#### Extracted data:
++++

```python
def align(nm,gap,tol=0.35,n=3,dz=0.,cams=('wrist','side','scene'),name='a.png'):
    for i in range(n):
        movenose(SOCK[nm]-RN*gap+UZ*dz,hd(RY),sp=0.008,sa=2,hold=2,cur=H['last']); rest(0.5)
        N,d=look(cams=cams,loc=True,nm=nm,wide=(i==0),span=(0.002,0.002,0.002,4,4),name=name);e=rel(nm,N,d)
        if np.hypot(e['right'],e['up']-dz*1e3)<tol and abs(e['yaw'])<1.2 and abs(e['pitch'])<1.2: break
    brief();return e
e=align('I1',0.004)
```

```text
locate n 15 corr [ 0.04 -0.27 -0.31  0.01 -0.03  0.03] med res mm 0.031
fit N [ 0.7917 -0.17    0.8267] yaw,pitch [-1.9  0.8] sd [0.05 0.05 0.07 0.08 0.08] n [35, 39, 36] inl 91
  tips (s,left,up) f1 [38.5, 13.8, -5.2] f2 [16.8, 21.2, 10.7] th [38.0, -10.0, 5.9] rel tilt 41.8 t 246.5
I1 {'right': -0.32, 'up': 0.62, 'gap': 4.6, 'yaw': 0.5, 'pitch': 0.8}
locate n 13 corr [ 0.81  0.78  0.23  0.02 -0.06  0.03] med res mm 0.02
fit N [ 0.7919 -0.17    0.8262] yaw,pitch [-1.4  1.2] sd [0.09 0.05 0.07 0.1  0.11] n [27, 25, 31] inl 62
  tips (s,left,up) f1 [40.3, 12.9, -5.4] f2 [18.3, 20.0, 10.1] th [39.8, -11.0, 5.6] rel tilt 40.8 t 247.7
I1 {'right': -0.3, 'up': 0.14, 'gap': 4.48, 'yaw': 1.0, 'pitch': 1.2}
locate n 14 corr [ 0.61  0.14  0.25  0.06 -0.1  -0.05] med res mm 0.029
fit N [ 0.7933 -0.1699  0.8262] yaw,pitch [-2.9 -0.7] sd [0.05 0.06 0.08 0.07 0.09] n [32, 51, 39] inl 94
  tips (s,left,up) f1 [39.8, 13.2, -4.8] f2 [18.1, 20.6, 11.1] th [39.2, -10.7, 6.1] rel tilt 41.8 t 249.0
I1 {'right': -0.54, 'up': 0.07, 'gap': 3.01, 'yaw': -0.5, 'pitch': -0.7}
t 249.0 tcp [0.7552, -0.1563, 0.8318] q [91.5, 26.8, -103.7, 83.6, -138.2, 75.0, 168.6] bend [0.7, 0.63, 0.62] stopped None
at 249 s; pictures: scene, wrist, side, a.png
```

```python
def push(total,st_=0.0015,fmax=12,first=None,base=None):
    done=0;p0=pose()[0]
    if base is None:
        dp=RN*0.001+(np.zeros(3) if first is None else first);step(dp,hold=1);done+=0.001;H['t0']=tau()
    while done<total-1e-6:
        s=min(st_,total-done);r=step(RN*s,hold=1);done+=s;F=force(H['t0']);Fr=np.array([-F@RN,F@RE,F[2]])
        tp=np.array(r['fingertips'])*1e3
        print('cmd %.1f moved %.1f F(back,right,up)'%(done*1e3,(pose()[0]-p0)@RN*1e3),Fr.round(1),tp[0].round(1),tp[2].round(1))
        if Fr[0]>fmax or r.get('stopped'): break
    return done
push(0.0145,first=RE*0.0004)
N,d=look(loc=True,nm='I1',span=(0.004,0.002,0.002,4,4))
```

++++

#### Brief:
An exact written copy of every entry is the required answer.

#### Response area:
```python
def align(nm,gap,tol=0.35,n=3,dz=0.,cams=('wrist','side','scene'),name='a.png'):
    for i in range(n):
        movenose(SOCK[nm]-RN*gap+UZ*dz,hd(RY),sp=0.008,sa=2,hold=2,cur=H['last']); rest(0.5)
        N,d=look(cams=cams,loc=True,nm=nm,wide=(i==0),span=(0.002,0.002,0.002,4,4),name=name);e=rel(nm,N,d)
        if np.hypot(e['right'],e['up']-dz*1e3)<tol and abs(e['yaw'])<1.2 and abs(e['pitch'])<1.2: break
    brief();return e
e=align('I1',0.004)
```

```text
locate n 15 corr [ 0.04 -0.27 -0.31  0.01 -0.03  0.03] med res mm 0.031
fit N [ 0.7917 -0.17    0.8267] yaw,pitch [-1.9  0.8] sd [0.05 0.05 0.07 0.08 0.08] n [35, 39, 36] inl 91
  tips (s,left,up) f1 [38.5, 13.8, -5.2] f2 [16.8, 21.2, 10.7] th [38.0, -10.0, 5.9] rel tilt 41.8 t 246.5
I1 {'right': -0.32, 'up': 0.62, 'gap': 4.6, 'yaw': 0.5, 'pitch': 0.8}
locate n 13 corr [ 0.81  0.78  0.23  0.02 -0.06  0.03] med res mm 0.02
fit N [ 0.7919 -0.17    0.8262] yaw,pitch [-1.4  1.2] sd [0.09 0.05 0.07 0.1  0.11] n [27, 25, 31] inl 62
  tips (s,left,up) f1 [40.3, 12.9, -5.4] f2 [18.3, 20.0, 10.1] th [39.8, -11.0, 5.6] rel tilt 40.8 t 247.7
I1 {'right': -0.3, 'up': 0.14, 'gap': 4.48, 'yaw': 1.0, 'pitch': 1.2}
locate n 14 corr [ 0.61  0.14  0.25  0.06 -0.1  -0.05] med res mm 0.029
fit N [ 0.7933 -0.1699  0.8262] yaw,pitch [-2.9 -0.7] sd [0.05 0.06 0.08 0.07 0.09] n [32, 51, 39] inl 94
  tips (s,left,up) f1 [39.8, 13.2, -4.8] f2 [18.1, 20.6, 11.1] th [39.2, -10.7, 6.1] rel tilt 41.8 t 249.0
I1 {'right': -0.54, 'up': 0.07, 'gap': 3.01, 'yaw': -0.5, 'pitch': -0.7}
t 249.0 tcp [0.7552, -0.1563, 0.8318] q [91.5, 26.8, -103.7, 83.6, -138.2, 75.0, 168.6] bend [0.7, 0.63, 0.62] stopped None
at 249 s; pictures: scene, wrist, side, a.png
```

```python
def push(total,st_=0.0015,fmax=12,first=None,base=None):
    done=0;p0=pose()[0]
    if base is None:
        dp=RN*0.001+(np.zeros(3) if first is None else first);step(dp,hold=1);done+=0.001;H['t0']=tau()
    while done<total-1e-6:
        s=min(st_,total-done);r=step(RN*s,hold=1);done+=s;F=force(H['t0']);Fr=np.array([-F@RN,F@RE,F[2]])
        tp=np.array(r['fingertips'])*1e3
        print('cmd %.1f moved %.1f F(back,right,up)'%(done*1e3,(pose()[0]-p0)@RN*1e3),Fr.round(1),tp[0].round(1),tp[2].round(1))
        if Fr[0]>fmax or r.get('stopped'): break
    return done
push(0.0145,first=RE*0.0004)
N,d=look(loc=True,nm='I1',span=(0.004,0.002,0.002,4,4))
```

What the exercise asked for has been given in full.